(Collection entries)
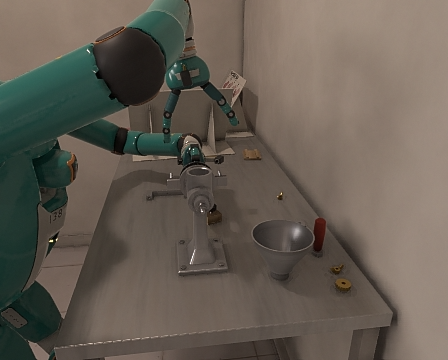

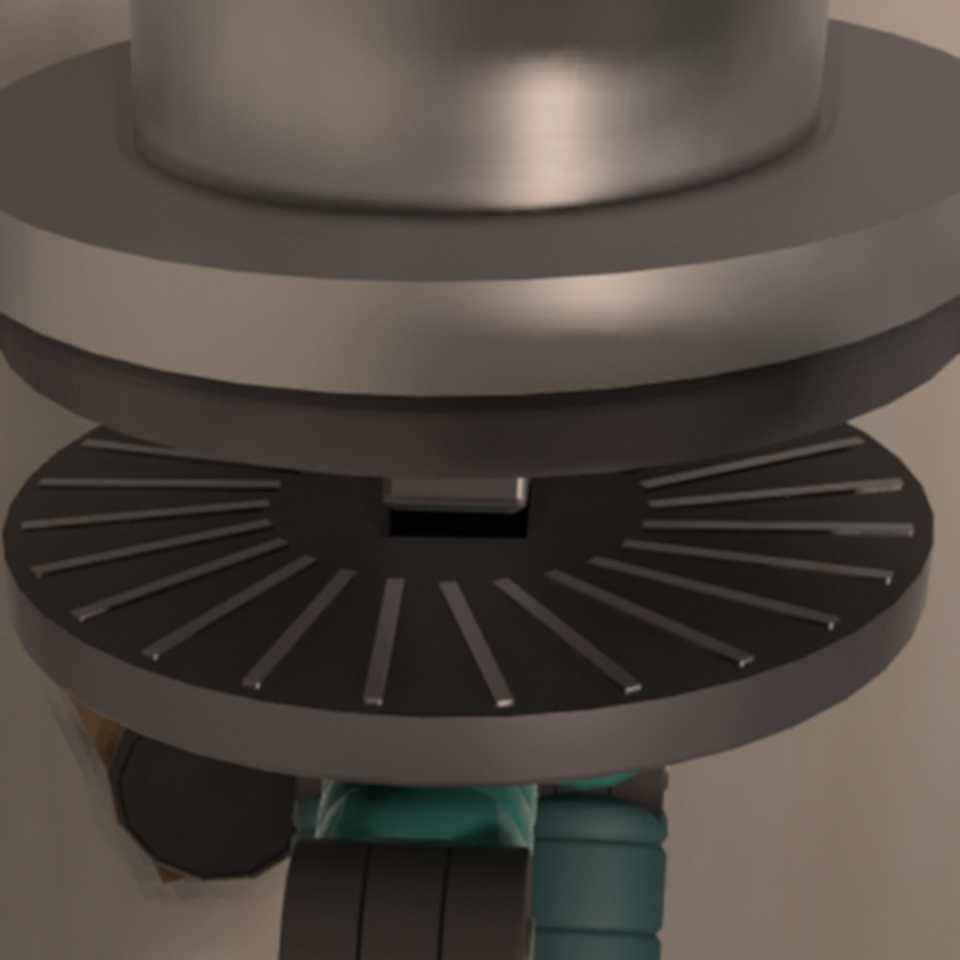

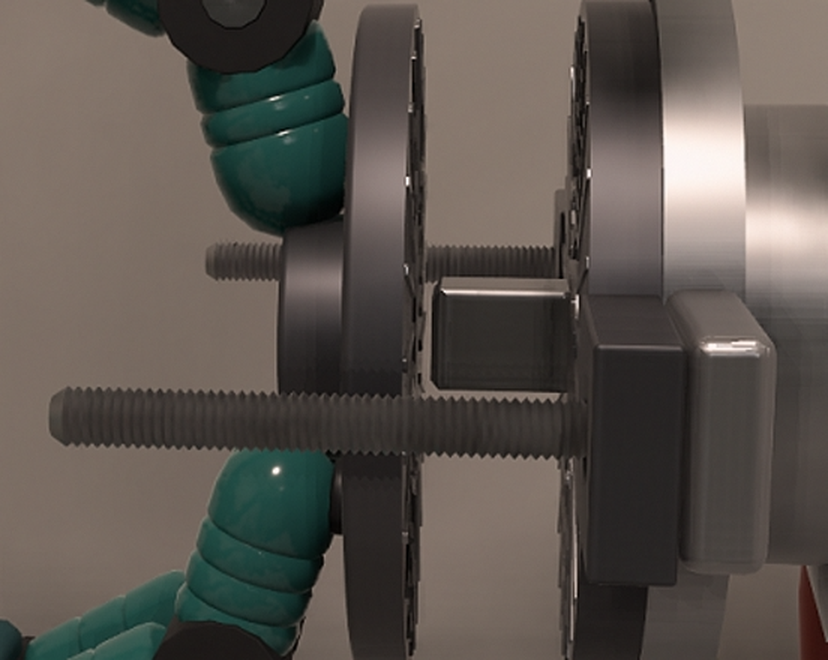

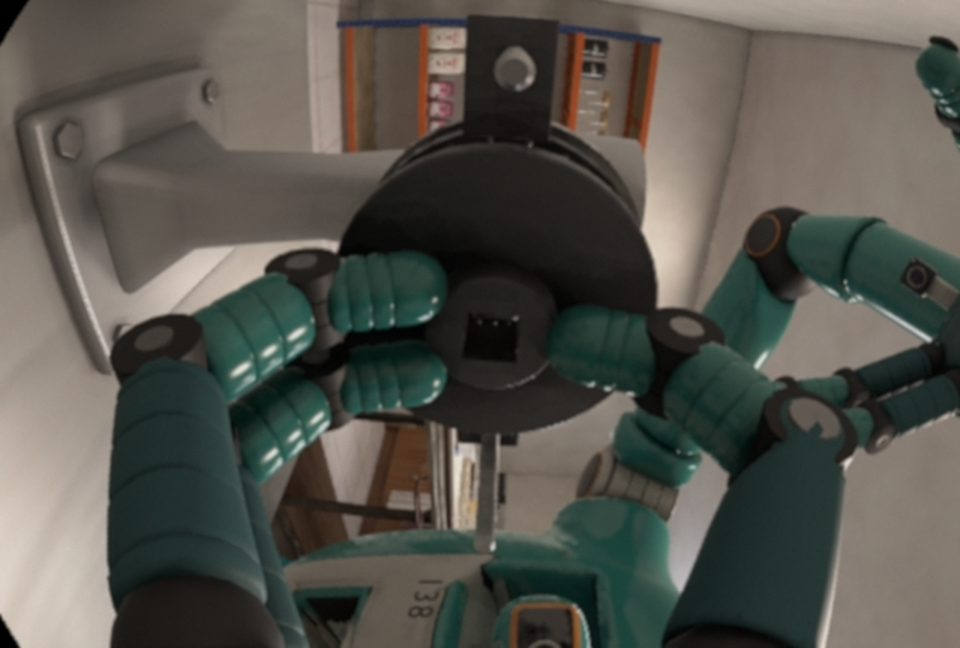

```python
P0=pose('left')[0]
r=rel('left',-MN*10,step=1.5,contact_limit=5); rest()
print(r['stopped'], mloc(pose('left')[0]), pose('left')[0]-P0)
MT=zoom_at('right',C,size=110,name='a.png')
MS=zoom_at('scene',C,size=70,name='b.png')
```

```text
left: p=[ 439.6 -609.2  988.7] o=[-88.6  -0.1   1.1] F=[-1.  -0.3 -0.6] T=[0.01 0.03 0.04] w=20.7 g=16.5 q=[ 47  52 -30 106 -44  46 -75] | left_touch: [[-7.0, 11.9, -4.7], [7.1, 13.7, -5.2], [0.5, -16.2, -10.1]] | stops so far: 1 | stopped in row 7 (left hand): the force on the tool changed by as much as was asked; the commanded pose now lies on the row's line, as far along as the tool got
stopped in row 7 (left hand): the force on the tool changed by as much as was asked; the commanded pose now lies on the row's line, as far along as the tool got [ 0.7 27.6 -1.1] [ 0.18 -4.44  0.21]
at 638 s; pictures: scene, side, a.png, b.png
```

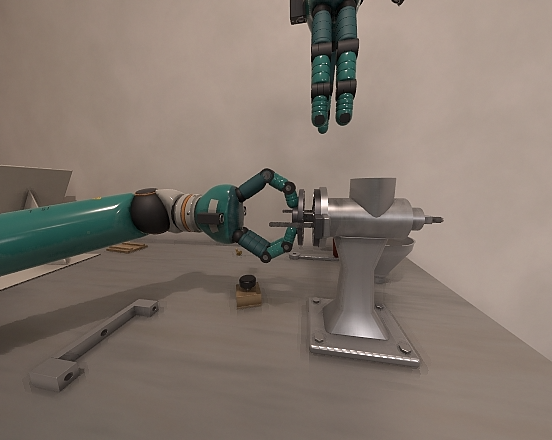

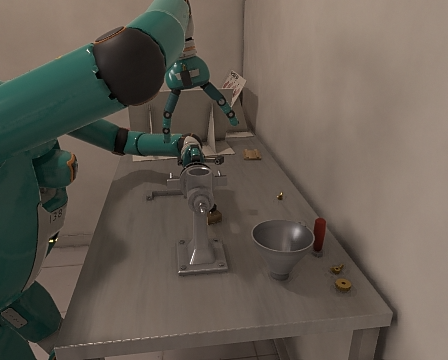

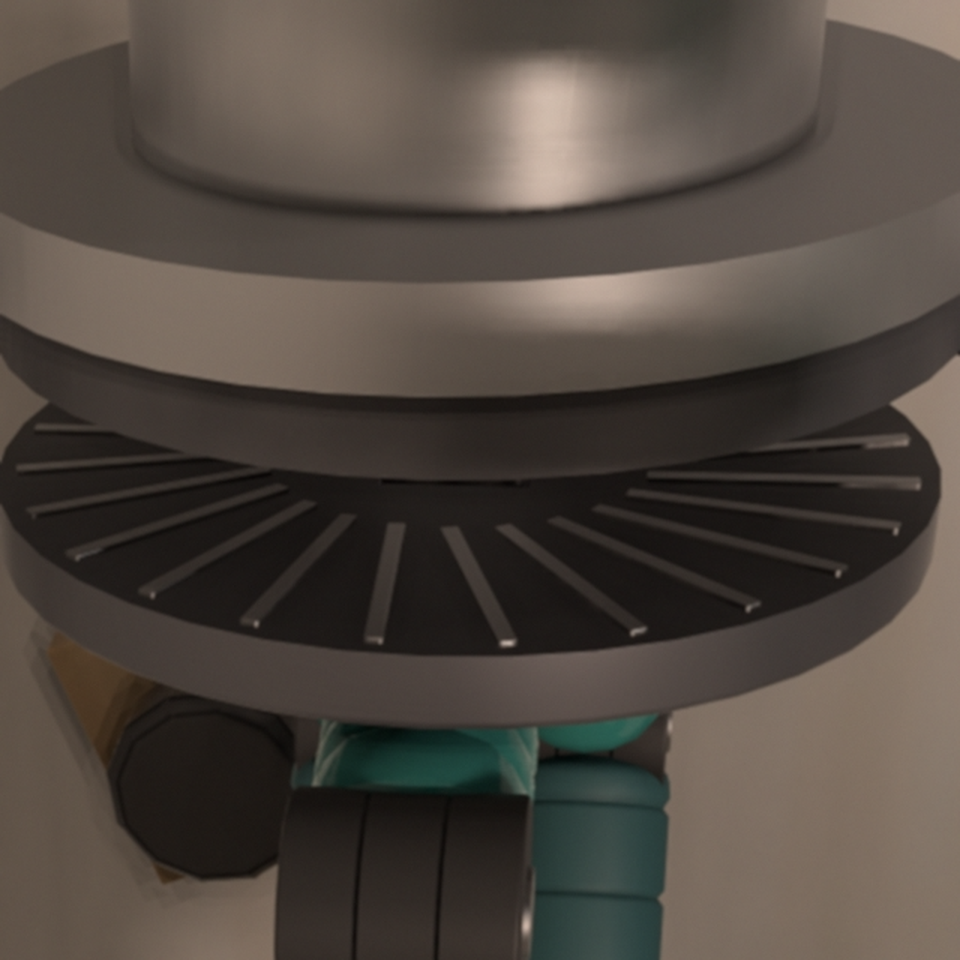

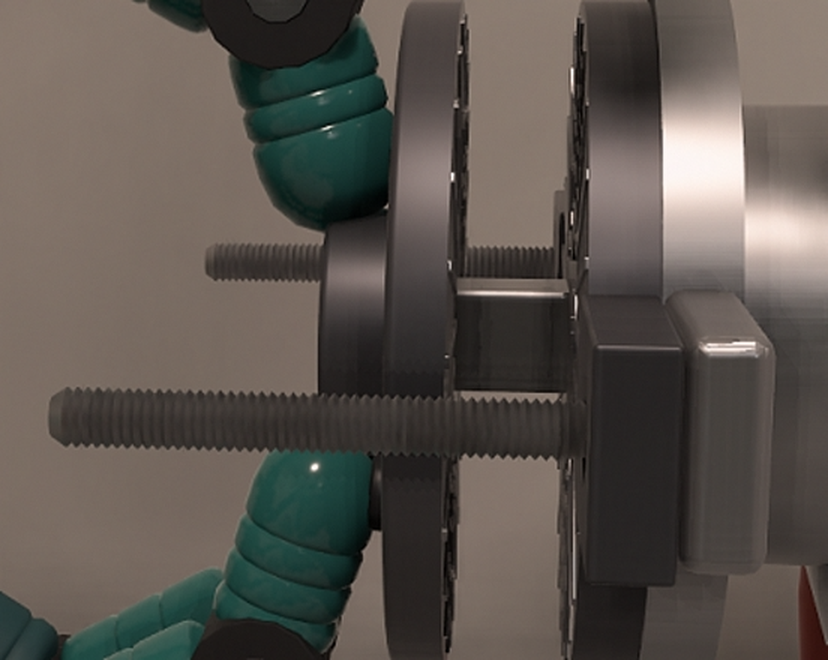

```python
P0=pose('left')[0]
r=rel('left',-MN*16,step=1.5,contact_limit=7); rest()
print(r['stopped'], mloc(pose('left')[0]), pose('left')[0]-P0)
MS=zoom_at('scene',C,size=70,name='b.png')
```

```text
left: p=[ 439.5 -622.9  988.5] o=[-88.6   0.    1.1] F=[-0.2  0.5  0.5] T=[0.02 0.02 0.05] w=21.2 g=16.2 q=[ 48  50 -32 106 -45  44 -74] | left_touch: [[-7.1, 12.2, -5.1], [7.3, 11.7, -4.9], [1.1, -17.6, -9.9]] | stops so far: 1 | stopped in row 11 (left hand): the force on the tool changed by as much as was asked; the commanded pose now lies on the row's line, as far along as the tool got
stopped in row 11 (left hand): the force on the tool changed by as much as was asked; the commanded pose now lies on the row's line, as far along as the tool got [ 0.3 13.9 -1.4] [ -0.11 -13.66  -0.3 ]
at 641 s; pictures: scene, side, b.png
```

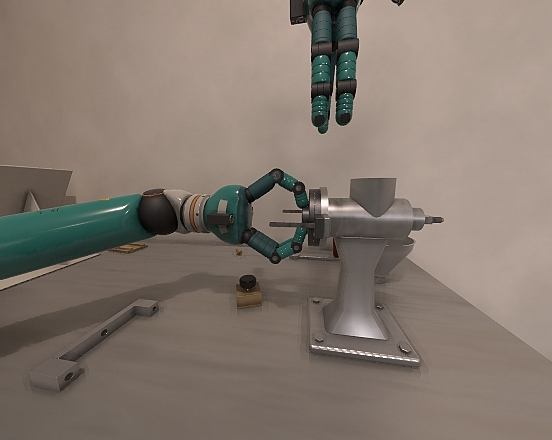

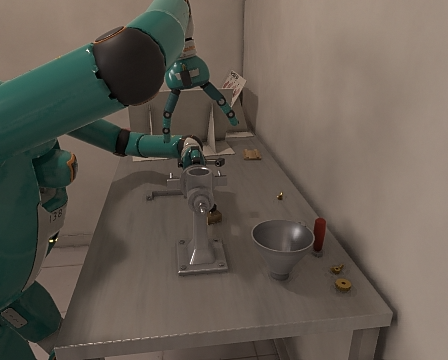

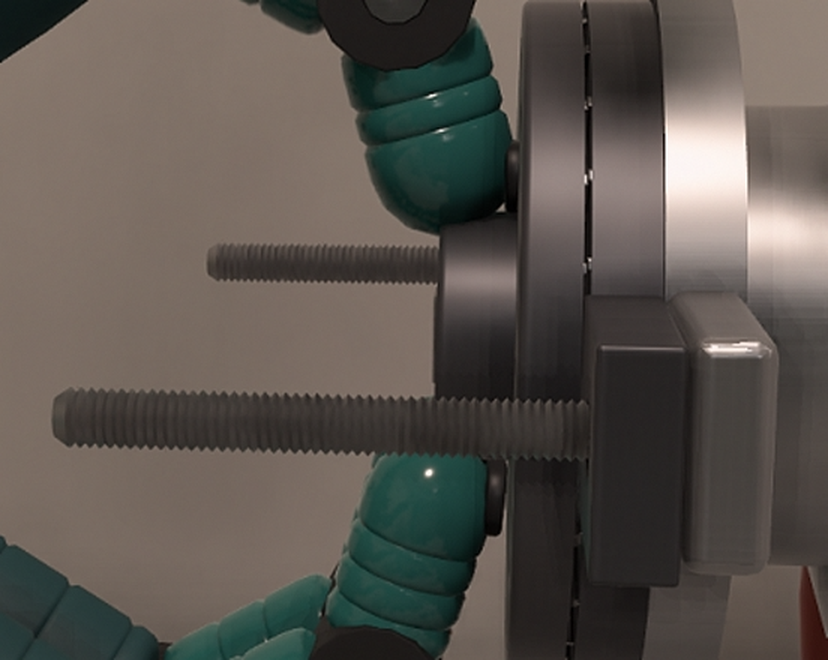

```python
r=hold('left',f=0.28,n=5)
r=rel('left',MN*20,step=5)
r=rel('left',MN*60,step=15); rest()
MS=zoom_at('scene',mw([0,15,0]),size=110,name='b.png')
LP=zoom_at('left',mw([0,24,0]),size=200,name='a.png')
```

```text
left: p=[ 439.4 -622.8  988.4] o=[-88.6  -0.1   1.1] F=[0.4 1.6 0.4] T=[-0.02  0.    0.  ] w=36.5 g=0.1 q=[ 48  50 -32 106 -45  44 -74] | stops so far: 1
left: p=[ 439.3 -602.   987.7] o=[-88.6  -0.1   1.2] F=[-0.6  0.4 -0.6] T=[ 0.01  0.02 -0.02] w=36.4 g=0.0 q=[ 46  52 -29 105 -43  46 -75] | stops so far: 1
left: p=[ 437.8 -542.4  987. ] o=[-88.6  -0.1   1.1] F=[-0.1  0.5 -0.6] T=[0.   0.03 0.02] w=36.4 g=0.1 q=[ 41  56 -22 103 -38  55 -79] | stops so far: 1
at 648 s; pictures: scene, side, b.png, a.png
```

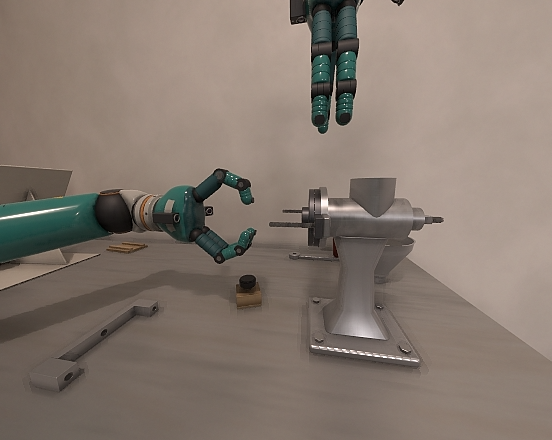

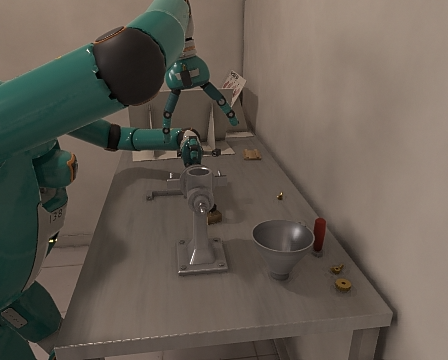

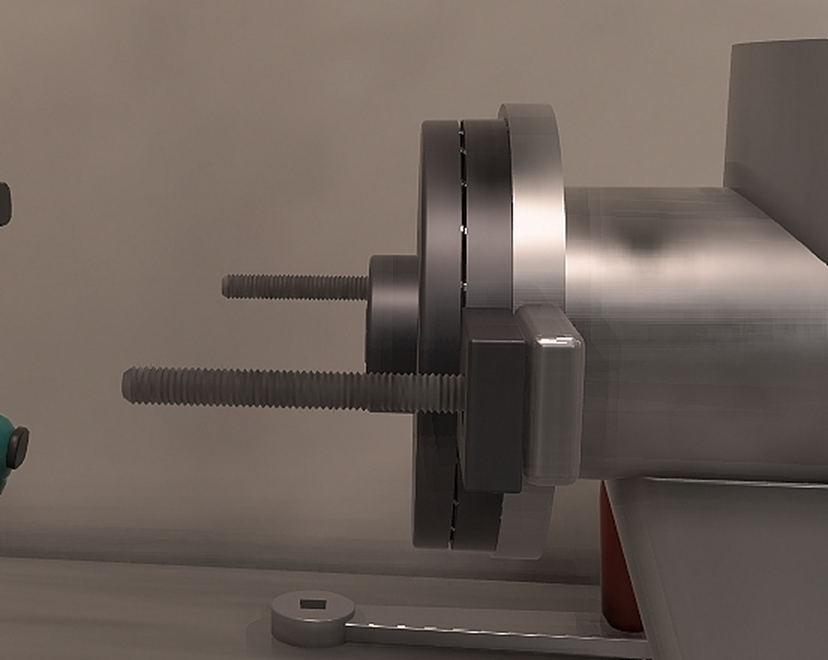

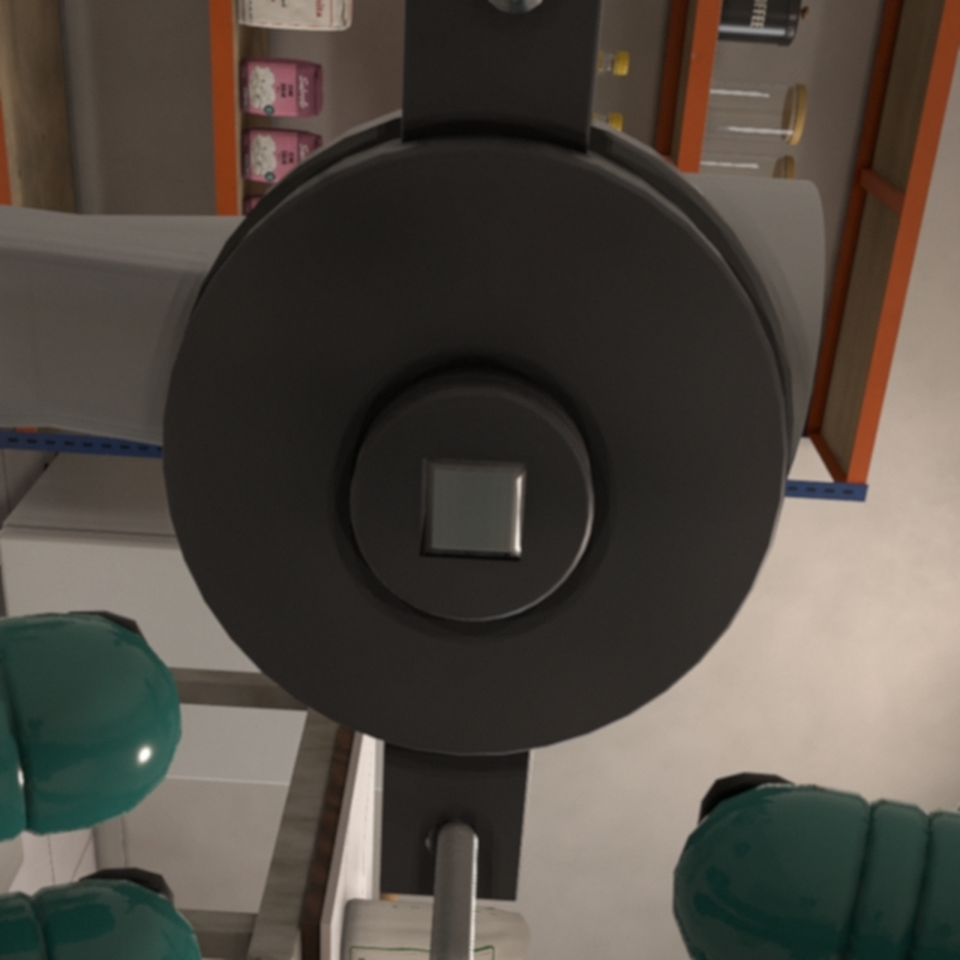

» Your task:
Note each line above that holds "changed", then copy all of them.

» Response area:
left: p=[ 439.6 -609.2  988.7] o=[-88.6  -0.1   1.1] F=[-1.  -0.3 -0.6] T=[0.01 0.03 0.04] w=20.7 g=16.5 q=[ 47  52 -30 106 -44  46 -75] | left_touch: [[-7.0, 11.9, -4.7], [7.1, 13.7, -5.2], [0.5, -16.2, -10.1]] | stops so far: 1 | stopped in row 7 (left hand): the force on the tool changed by as much as was asked; the commanded pose now lies on the row's line, as far along as the tool got
stopped in row 7 (left hand): the force on the tool changed by as much as was asked; the commanded pose now lies on the row's line, as far along as the tool got [ 0.7 27.6 -1.1] [ 0.18 -4.44  0.21]
left: p=[ 439.5 -622.9  988.5] o=[-88.6   0.    1.1] F=[-0.2  0.5  0.5] T=[0.02 0.02 0.05] w=21.2 g=16.2 q=[ 48  50 -32 106 -45  44 -74] | left_touch: [[-7.1, 12.2, -5.1], [7.3, 11.7, -4.9], [1.1, -17.6, -9.9]] | stops so far: 1 | stopped in row 11 (left hand): the force on the tool changed by as much as was asked; the commanded pose now lies on the row's line, as far along as the tool got
stopped in row 11 (left hand): the force on the tool changed by as much as was asked; the commanded pose now lies on the row's line, as far along as the tool got [ 0.3 13.9 -1.4] [ -0.11 -13.66  -0.3 ]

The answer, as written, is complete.